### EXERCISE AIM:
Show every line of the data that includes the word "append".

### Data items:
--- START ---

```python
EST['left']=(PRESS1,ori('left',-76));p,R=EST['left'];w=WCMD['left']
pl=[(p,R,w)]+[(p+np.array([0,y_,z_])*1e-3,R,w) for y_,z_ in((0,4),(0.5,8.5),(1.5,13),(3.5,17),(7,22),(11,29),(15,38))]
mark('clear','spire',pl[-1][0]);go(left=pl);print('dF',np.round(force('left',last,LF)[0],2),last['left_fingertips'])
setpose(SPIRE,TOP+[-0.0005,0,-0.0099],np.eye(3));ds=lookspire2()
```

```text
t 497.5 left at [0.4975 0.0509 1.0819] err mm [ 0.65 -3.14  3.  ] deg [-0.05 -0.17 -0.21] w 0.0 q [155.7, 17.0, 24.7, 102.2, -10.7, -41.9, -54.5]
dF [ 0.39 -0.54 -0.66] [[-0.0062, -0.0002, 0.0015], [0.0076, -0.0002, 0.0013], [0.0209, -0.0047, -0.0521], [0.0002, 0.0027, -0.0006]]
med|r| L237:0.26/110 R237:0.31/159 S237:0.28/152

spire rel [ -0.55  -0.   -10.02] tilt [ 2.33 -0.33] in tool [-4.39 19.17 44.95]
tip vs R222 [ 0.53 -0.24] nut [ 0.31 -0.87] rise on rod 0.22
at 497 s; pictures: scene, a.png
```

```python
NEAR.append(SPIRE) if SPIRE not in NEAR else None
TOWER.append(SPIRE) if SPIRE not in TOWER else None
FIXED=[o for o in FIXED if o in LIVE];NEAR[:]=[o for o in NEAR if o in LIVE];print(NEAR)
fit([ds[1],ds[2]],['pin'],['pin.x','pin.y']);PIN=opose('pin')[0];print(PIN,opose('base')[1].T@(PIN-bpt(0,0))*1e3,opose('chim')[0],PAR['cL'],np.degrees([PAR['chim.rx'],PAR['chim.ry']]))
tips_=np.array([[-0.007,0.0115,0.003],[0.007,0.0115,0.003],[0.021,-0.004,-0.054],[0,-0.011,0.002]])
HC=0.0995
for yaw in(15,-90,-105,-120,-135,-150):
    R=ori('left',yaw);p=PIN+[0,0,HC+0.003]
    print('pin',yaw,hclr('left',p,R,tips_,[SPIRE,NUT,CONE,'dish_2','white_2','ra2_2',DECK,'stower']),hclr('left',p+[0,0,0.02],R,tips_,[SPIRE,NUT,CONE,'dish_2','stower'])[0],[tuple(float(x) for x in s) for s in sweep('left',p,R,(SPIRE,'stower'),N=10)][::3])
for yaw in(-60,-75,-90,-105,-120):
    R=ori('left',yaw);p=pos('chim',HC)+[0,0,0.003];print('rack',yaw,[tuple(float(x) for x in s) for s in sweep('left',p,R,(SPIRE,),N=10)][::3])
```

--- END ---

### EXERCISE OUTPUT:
NEAR.append(SPIRE) if SPIRE not in NEAR else None
TOWER.append(SPIRE) if SPIRE not in TOWER else None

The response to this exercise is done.